The Ilyushin Il-30 was a Soviet turbojet-powered tactical bomber designed as a higher-performance, swept wing version of the Ilyushin Il-28, in the late 1940s. Its thin wing and engine nacelles necessitated the use of tandem landing gear, the first Soviet aircraft to do so. It was apparently canceled before the prototype made its first flight, although sources disagree with this.

==Development==
The Il-30 was a follow-on to the Il-28, although design began on 21 June 1948, before the Il-28 had flown. It was designed to meet a requirement for a jet bomber that could carry 2000 kg to a range of 3500 km with a maximum speed no less than 1000 km/h. The design took that of the Il-28 as a starting point, but had thin, shoulder-mounted swept wings with a 35° sweep angle, chosen to allow the aircraft to reach its required speed. It was intended to be powered by two new Lyulka TR-3 axial-flow turbojet engines with 45.1 kN (10,140 lbf) thrust each in wing-mounted nacelles. Both the fuselage and the nacelles were area ruled.
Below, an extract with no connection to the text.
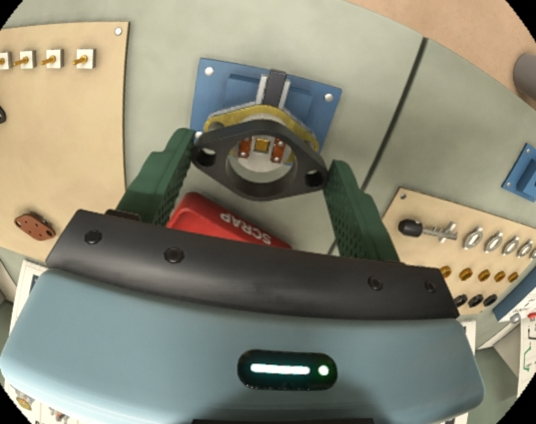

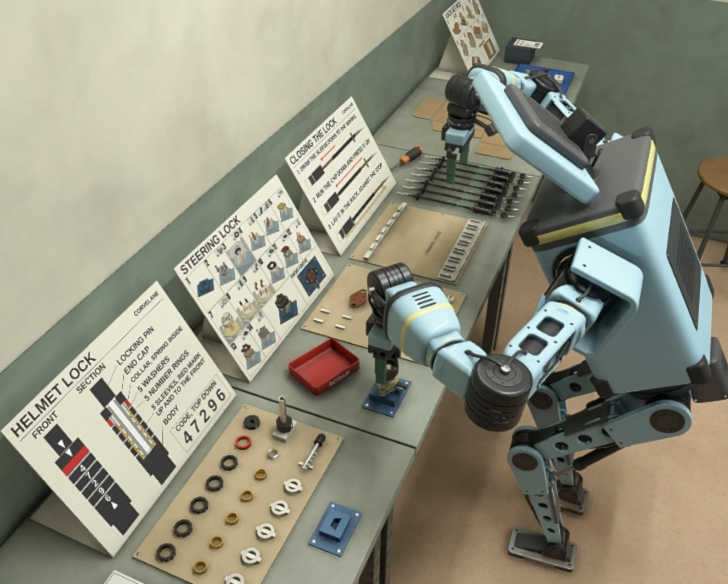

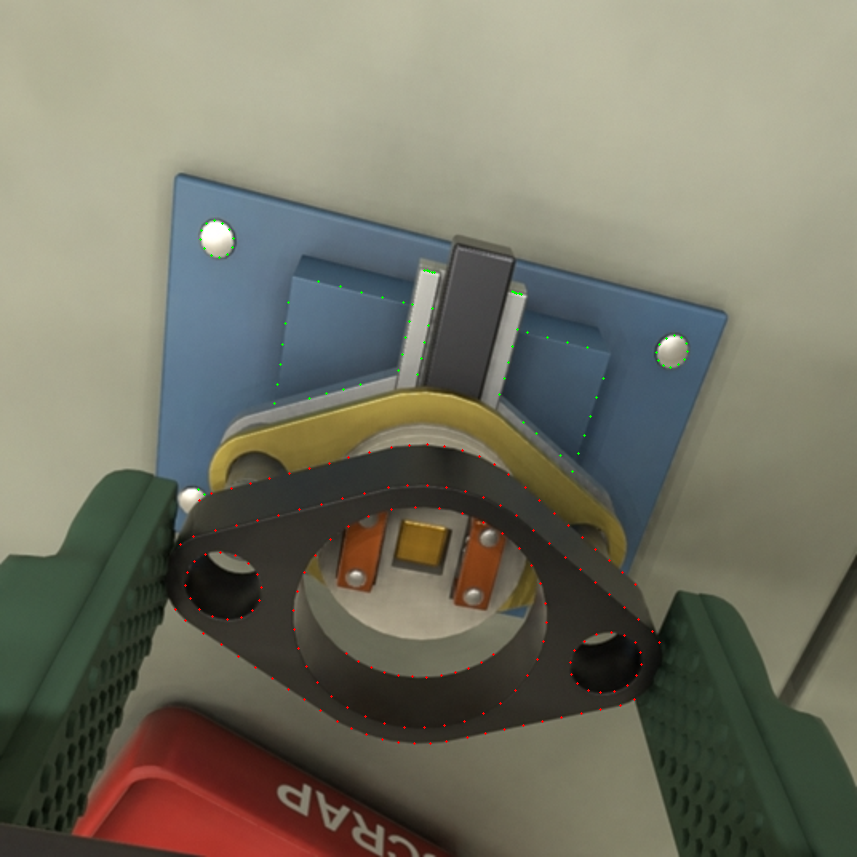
Thin wings and the 2° anhedral necessary to cure the excessive lateral stability limited the amount of fuel that could be carried and tip tanks were required to meet the range requirement. The slim engine nacelles did not allow the main landing gear to be stowed there as was done in the Il-28. The solution was to house them within the fuselage — the first bicycle landing gear on a Soviet aircraft — with small, twin-wheeled, outriggers mounted underneath the nacelles to stabilize the aircraft on the ground.

The aircraft had a crew of four, the pilot, a bombardier, and two gunners. The pilot, bombardier and dorsal gunner shared one pressurized compartment that was subdivided into (firstly) a bombardier's position in the extensively glazed nose, and (secondly) a combined cockpit and dorsal turret (Il-V-12): the pilot and dorsal gunner were effectively placed back-to-back underneath the canopy. The tail gunner had a separate, pressurized turret (Il-K6) at the rear of the aircraft. Defensive armament was six 23 mm Nudelman-Rikhter NR-23 cannon: two fixed firing forward and one pair in each turret. Maximum bomb load was 4000 kg

The initial results were favorable, and a full-scale mockup was formally reviewed in March 1949. The prototype was completed by August 1949, but an incident involving the rival swept-wing Tupolev Tu-82 that broke an engine mount during a low-altitude flight led to delays as additional tests were demanded to determine the strength of the wings before the first flight was made. By the following year, the Il-30 program had lost momentum as the Ilyushin OKB was ordered to concentrate its resources on facilitating the service introduction of the Il-28. The Il-30 program was formally terminated by government order on 20 August 1950, and the prototype was eventually scrapped at the beginning of the 1960s. Aviation historian Bill Gunston quotes a maiden flight date of 9 September 1949, but Vaclav Nemecek says 1951.

Although the Il-30 never actually flew, it was the subject of much (misinformed) speculation in the West. Some of the common misconceptions were that it had a ventral gun mount and that it was the first Soviet bomber to attain the speed of 1000 km/h.